Village in Herefordshire, England

Moccas is a village and civil parish in the English county of Herefordshire. It is located 14 mi west of Hereford. The population of the civil parish taken at the 2011 census was 105.

The parish is mainly farmland with a number of woods, including Woodbury Hill Wood and the Moccas Park Deer Park (though mostly in Dorstone parish). The parish church of St Michael is well known as the site of the very early Welsh Moccas Monastery, founded by Saint Dubricius in the 6th century, as recorded in the Book of Llandaff. The church has a notable monument to the de Fresnes family, lords of the manor in the 14th century.

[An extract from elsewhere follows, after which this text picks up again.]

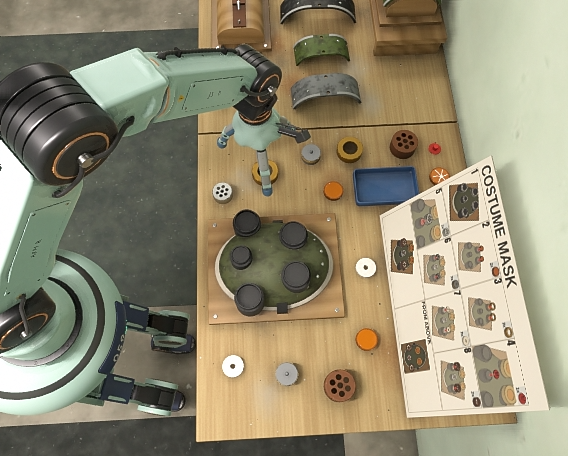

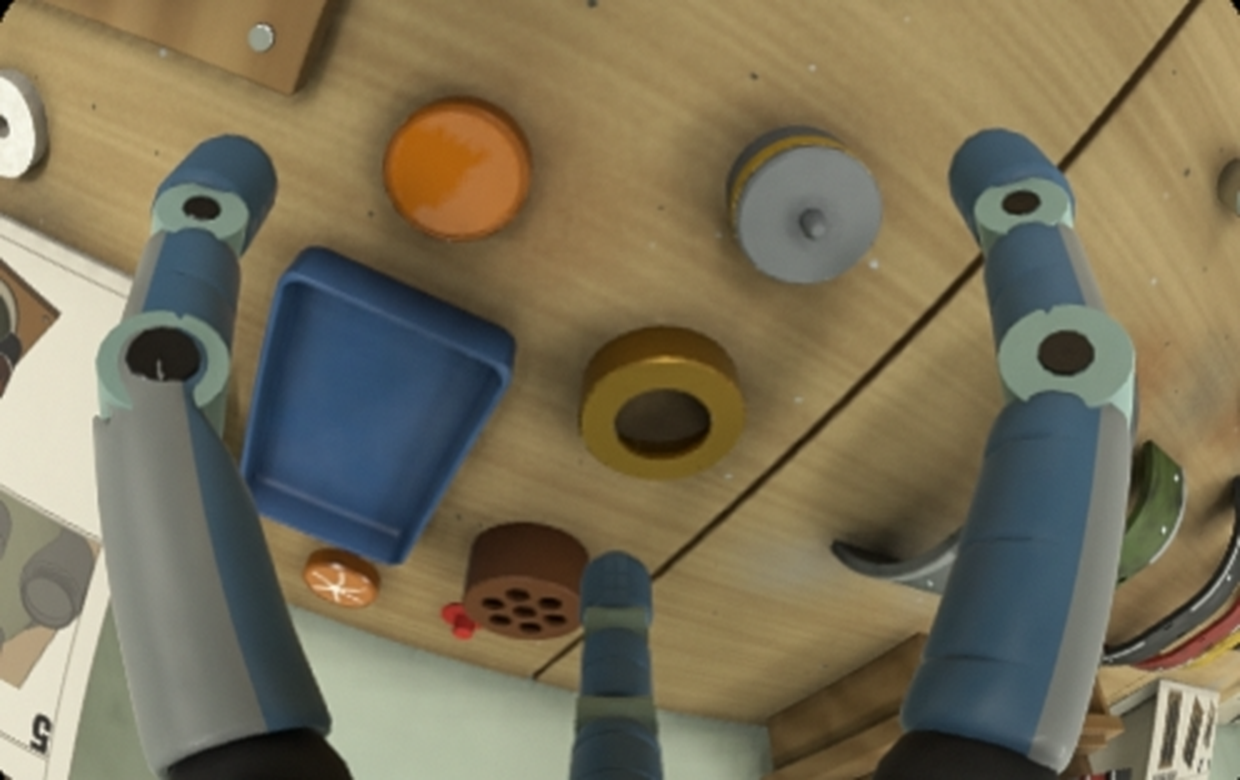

Moccas Court, north of the village, replaced the old manor house which once stood next to the church. It is a fine Georgian country house, now a hotel, built between 1776 and 1783 for the Cornewall family by the architect Anthony Keck.

The name Moccas probably derives from the Welsh Moch-rhos, meaning pig land, according to the Moccas village history website. Geiriadur yr Academi / The Welsh-English Academy Dictionary (University of Wales Press 1995) lists Moccas, glossed as "English Place name", and gives the Welsh form as "Mochros". "Moch" (pigs) and "rhos" (moorland) combine to give "moch-ros" (soft mutation of RH > R, caused by the preceding word, hence "Mochros" /ˈmɔχrɔs/).